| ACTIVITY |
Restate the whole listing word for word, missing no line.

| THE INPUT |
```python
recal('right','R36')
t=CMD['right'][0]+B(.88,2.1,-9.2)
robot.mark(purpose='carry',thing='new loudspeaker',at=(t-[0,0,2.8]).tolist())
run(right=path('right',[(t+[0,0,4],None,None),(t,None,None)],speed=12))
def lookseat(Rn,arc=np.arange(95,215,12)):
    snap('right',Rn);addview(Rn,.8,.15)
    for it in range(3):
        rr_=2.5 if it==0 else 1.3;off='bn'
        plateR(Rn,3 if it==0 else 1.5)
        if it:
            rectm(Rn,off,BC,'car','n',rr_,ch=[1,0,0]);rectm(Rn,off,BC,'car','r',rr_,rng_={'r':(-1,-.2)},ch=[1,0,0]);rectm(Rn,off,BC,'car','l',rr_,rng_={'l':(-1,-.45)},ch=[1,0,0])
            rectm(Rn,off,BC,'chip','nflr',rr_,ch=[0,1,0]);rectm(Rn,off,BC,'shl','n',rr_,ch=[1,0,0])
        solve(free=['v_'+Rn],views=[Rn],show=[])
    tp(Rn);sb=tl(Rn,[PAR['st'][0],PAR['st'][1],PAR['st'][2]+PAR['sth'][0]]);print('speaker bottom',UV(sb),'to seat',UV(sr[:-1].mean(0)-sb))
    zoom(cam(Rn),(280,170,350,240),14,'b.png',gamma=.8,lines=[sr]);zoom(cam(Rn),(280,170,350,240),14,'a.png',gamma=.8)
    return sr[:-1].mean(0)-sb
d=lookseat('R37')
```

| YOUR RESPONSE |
```python
recal('right','R36')
t=CMD['right'][0]+B(.88,2.1,-9.2)
robot.mark(purpose='carry',thing='new loudspeaker',at=(t-[0,0,2.8]).tolist())
run(right=path('right',[(t+[0,0,4],None,None),(t,None,None)],speed=12))
def lookseat(Rn,arc=np.arange(95,215,12)):
    snap('right',Rn);addview(Rn,.8,.15)
    for it in range(3):
        rr_=2.5 if it==0 else 1.3;off='bn'
        plateR(Rn,3 if it==0 else 1.5)
        if it:
            rectm(Rn,off,BC,'car','n',rr_,ch=[1,0,0]);rectm(Rn,off,BC,'car','r',rr_,rng_={'r':(-1,-.2)},ch=[1,0,0]);rectm(Rn,off,BC,'car','l',rr_,rng_={'l':(-1,-.45)},ch=[1,0,0])
            rectm(Rn,off,BC,'chip','nflr',rr_,ch=[0,1,0]);rectm(Rn,off,BC,'shl','n',rr_,ch=[1,0,0])
        solve(free=['v_'+Rn],views=[Rn],show=[])
    tp(Rn);sb=tl(Rn,[PAR['st'][0],PAR['st'][1],PAR['st'][2]+PAR['sth'][0]]);print('speaker bottom',UV(sb),'to seat',UV(sr[:-1].mean(0)-sb))
    zoom(cam(Rn),(280,170,350,240),14,'b.png',gamma=.8,lines=[sr]);zoom(cam(Rn),(280,170,350,240),14,'a.png',gamma=.8)
    return sr[:-1].mean(0)-sb
d=lookseat('R37')
```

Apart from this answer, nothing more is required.